Tom Crosshill’s “Mama, We are Zhenya, Your Son” deals with the Ender’s Game-like premise of a mythic child figure orchestrated by adults into tapping questionable power. Zhenya and his dog Sulyik are inserted into a virtual world interface by the sinister Dr. Olga, with the intention of using his malleable child-brain to access other quantum realities for energy and other nebulously defined goals. Zhenya detects that something is off about Dr. Olga’s approach and insistence, but keeps at it because of the promise of rubles to save his mother from penury.

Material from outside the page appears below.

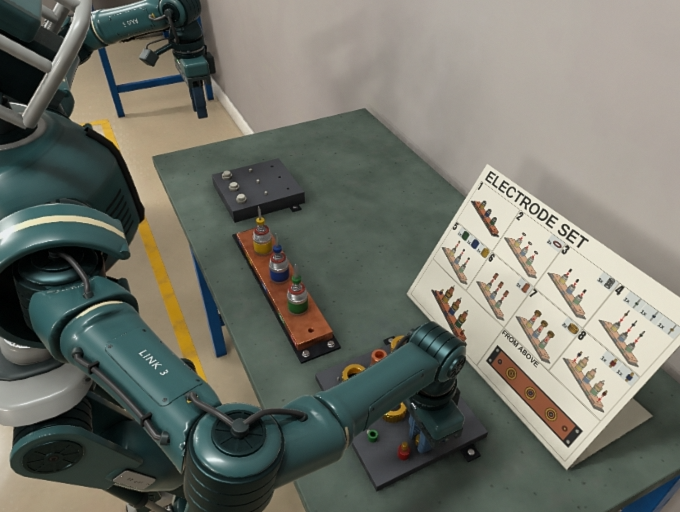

My main problem with this story was the voice; five-year-old Zhenya is our narrator, and this obviously becomes somewhat of an obstacle in expressing what’s going on, what with the child becoming a semi-omniscient quantum god and trying to prevent a physics-based apocalypse. Crosshill makes another problematic restriction for himself by addressing it all to Zhenya’s mother. It all became too cloying and precocious for me, with the boy saying things like “qantumikal” and “soft wear glitch” and“Giness book of records” but somehow also able to muster the poeticism to ask his mother: “Do you feel my fingers on your back? See the curtains move?” The tonal maturity in these sentences is immediately evident, but entirely inconsistent, as Zhenya quickly lapses back into simplistic child-language after every phrase that doesn’t sound like a five-year-old could articulate it. If these flickers of maturity are brought on by his experiences in the story, there is no consistent evidence of it.

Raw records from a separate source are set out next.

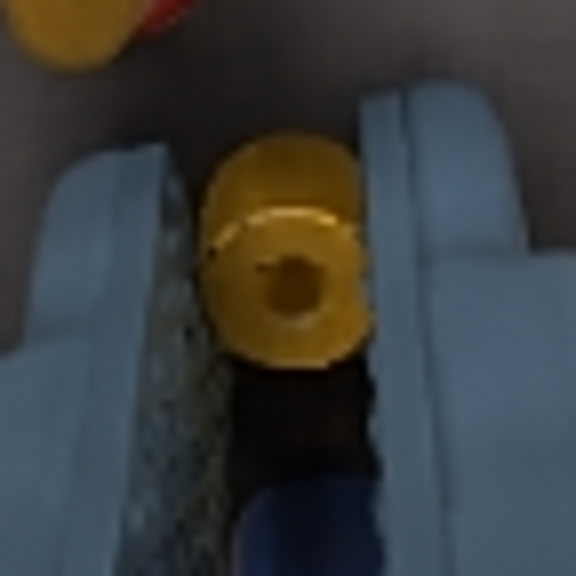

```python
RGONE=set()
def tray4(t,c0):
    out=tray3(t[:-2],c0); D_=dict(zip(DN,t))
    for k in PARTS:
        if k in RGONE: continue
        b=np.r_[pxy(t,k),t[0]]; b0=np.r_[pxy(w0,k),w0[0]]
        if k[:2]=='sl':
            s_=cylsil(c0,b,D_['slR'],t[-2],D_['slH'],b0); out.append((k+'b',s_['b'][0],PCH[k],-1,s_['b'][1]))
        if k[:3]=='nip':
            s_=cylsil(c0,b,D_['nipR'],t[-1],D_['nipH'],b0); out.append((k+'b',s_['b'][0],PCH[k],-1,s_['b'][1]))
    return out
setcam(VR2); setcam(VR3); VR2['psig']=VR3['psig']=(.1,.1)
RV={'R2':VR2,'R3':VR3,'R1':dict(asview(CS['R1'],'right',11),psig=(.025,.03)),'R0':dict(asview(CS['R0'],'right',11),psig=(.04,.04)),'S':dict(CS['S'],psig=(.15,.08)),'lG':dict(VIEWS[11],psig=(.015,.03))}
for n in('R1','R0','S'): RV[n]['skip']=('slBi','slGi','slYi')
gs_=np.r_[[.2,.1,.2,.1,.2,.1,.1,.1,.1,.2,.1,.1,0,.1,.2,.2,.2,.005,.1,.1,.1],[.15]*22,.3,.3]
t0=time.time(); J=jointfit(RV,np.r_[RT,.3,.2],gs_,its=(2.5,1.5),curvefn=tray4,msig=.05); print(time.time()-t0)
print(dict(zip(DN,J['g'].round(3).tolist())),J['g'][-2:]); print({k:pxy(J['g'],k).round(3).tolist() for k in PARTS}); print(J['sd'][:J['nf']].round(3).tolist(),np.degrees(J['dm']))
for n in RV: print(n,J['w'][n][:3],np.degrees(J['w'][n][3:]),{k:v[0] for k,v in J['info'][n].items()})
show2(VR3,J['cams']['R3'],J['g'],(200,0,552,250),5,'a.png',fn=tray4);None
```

Similarly, the focus on the boy’s enduring and single-minded love for his mother and his dog, even in the face of the cosmic chaos unfolding around him, might have been touching in a third-person narrative, but comes off as too much and verging on manipulative in first-person. We don’t, after all, really see or hear the mother, or any other character (the dog and Olga appear, but in very distant, vague ways because of the narrator’s language), for that matter, making the story’s sentimentality unearned, and its human antagonist (Dr. Olga) a cartoon. It’s possible that some readers might appreciate the voice experiment here, but it didn’t do it for me, which is a pity, because I found the idea of a child trying to stave off a quantum breakdown of multiple realities all by his lonesome self a compelling one.

Lightspeed’s presentation continues to be top-notch, with a visually appealing and easily readable site, and satisfying extras/cover art to go with the stories. The high-calibre authors they manage to pull for reprints also ups the value. It shouldn’t be too long before it’s declared a SFWA qualified market like the also relatively new Bull Spec.